Una guía para que el médico de familia reduzca los pacientes derivados a urología

Los urólogos del Salud atienden al año 122.616 consultas (según cifras de 2013). Prácticamente es como si uno de cada diez aragoneses tuviera que ser visto una vez al año por un médico de esta especialidad. Las cifras son tan elevadas que médicos de familia y urólogos se sentaron a trabajar conjuntamente en un documento que permite aportar herramientas suficientes al médico del centro de salud para que él mismo pueda empezar ya a administrar tratamientos a pacientes y solo derive al especialista aquellos casos que lo requieran. Este trabajo comienza con una guía que se va a repartir entre más de 1.000 médicos de Atención Primaria.

“Se trata de hacer una selección tanto para evitar enviar pacientes innecesarios como para detectarlos a tiempo cuando es preciso mandarlos rápido al Hospital”, explica el urólogo del Hospital Universitario Miguel Servet, Alberto Fantova, uno de los quince autores de este documento, en el que han participado médicos de familia y urólogos de los ocho sectores del Salud.

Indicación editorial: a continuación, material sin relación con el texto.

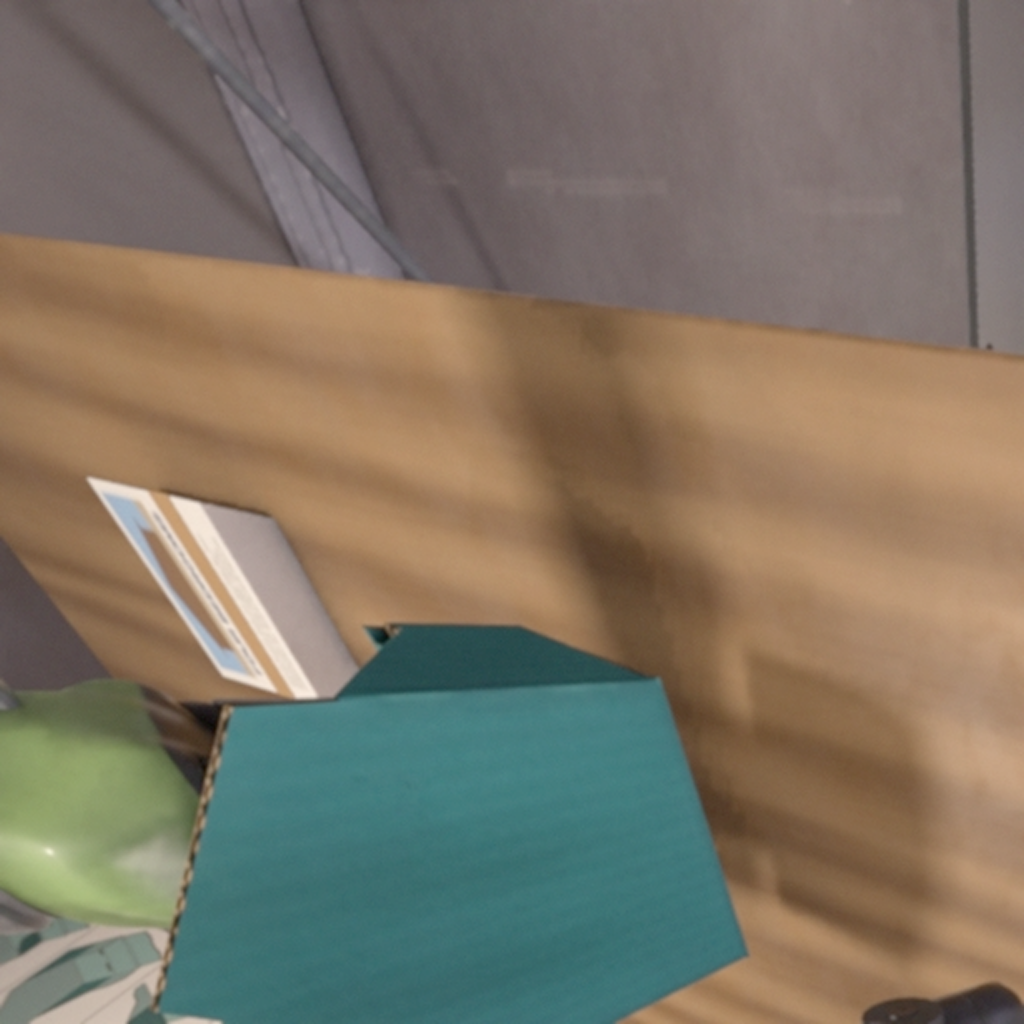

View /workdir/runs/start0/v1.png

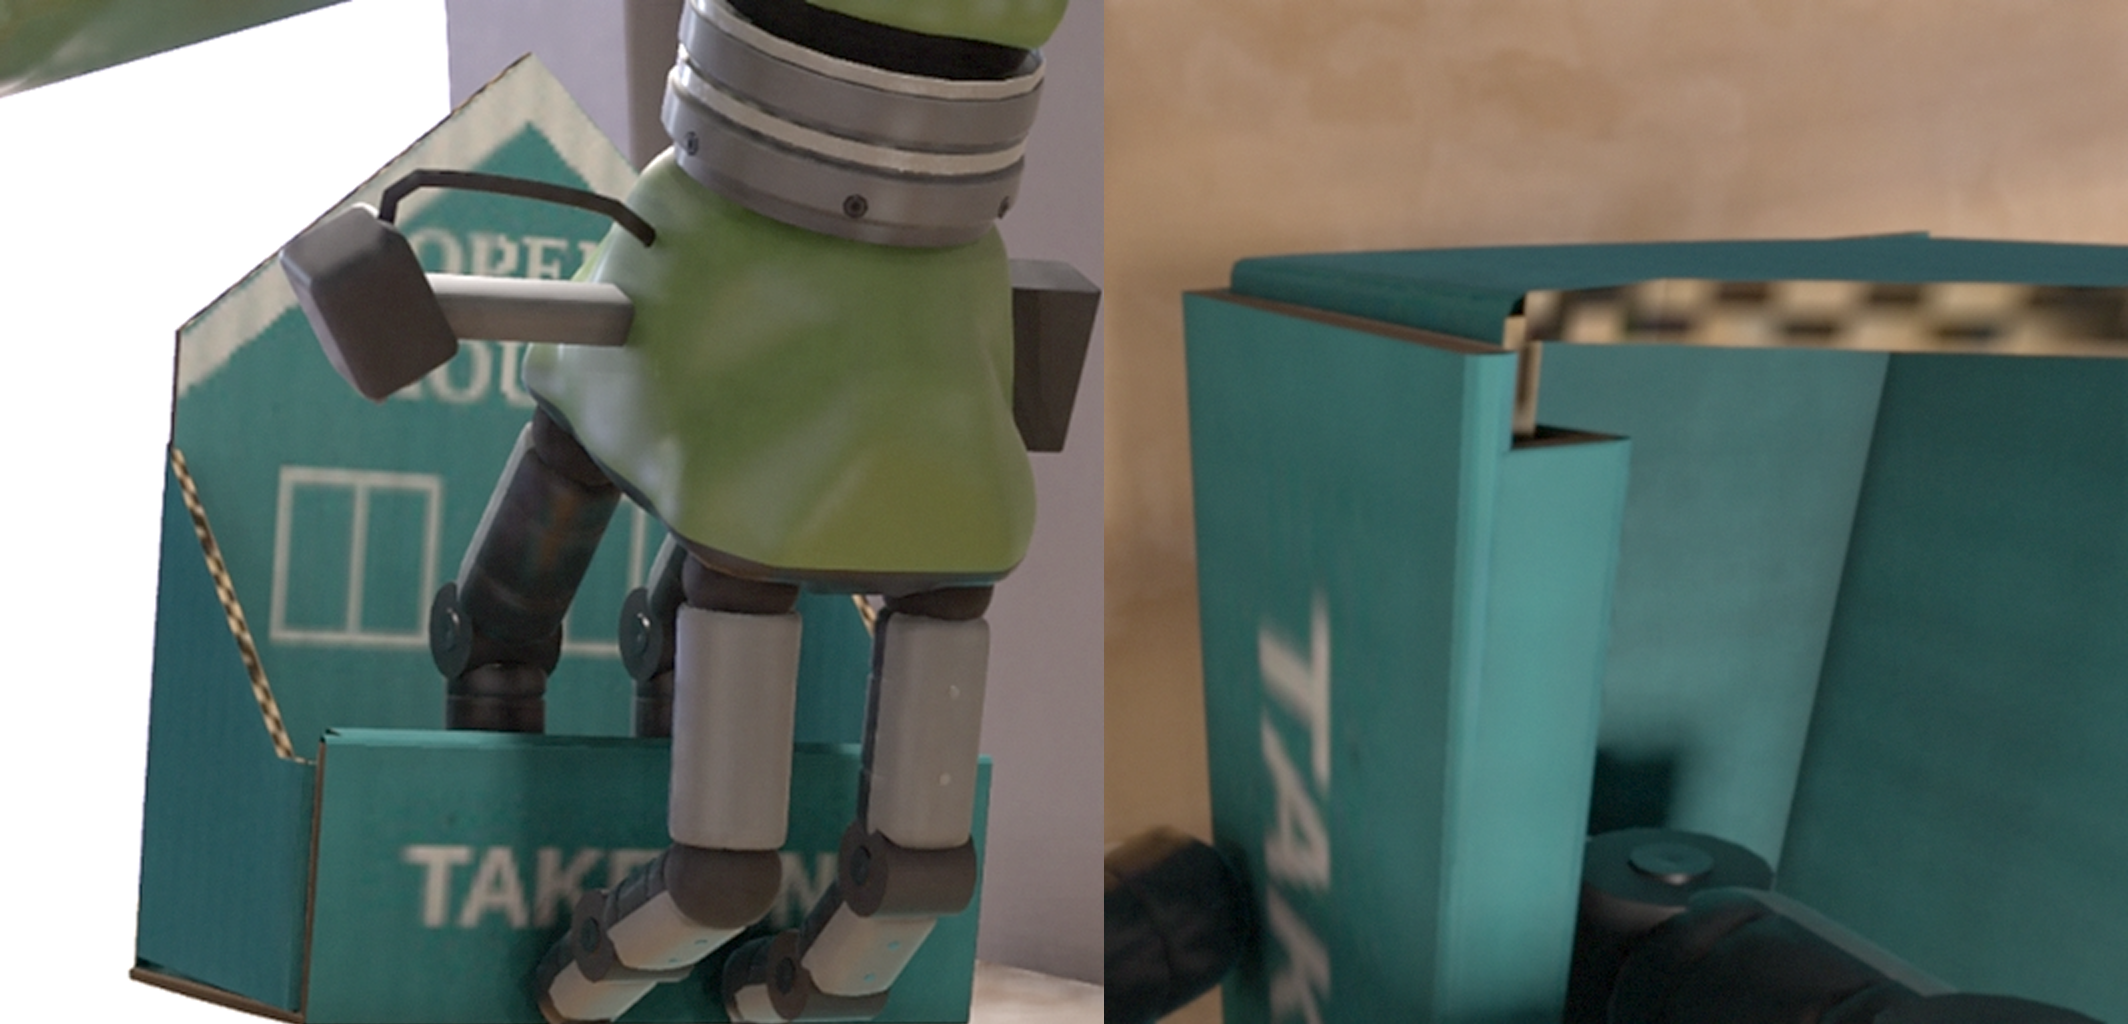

La puerta de entrada del sistema sanitario es la Atención Primaria, donde se resuelve un gran porcentaje de los problemas que afectan al paciente. Cuando el médico de familia no está capacitado para ello, lo deriva a la especialidad correspondiente, en este caso Urología. “Potenciar la colaboración entre Primaria y Especializada es un ejercicio fundamental en la Gestión sanitaria para un buen funcionamiento de todo el sistema”, resalta el Dr. Luis Lample, director de Atención Primaria del Sector Zaragoza II.

Urólogos y médicos de familia de todo Aragón han realizado estos protocolos para mejorar la atención global de los procesos urológicos. Para ello, se han centrado en aquellas enfermedades más frecuentes de la especialidad y también de aquellas en las que el médico de familia ya puede resolver desde su consulta. Estas ocho patologías son hiperplasia benigna de próstata (un crecimiento benigno de esta glándula masculina, que con la edad avanzada se da en prácticamente todos los varones); cáncer de próstata, (el tercer tumor más frecuente en el varón después del de colon y del de pulmón); microhematuria (sangre en orina visible solo a microscopio); cólico renal, infección urinaria, incontinencia urinaria; disfunción eréctil y masa escrotal (aparición de un bulto en el testículo o fuera de él dentro de la bolsa escrotal).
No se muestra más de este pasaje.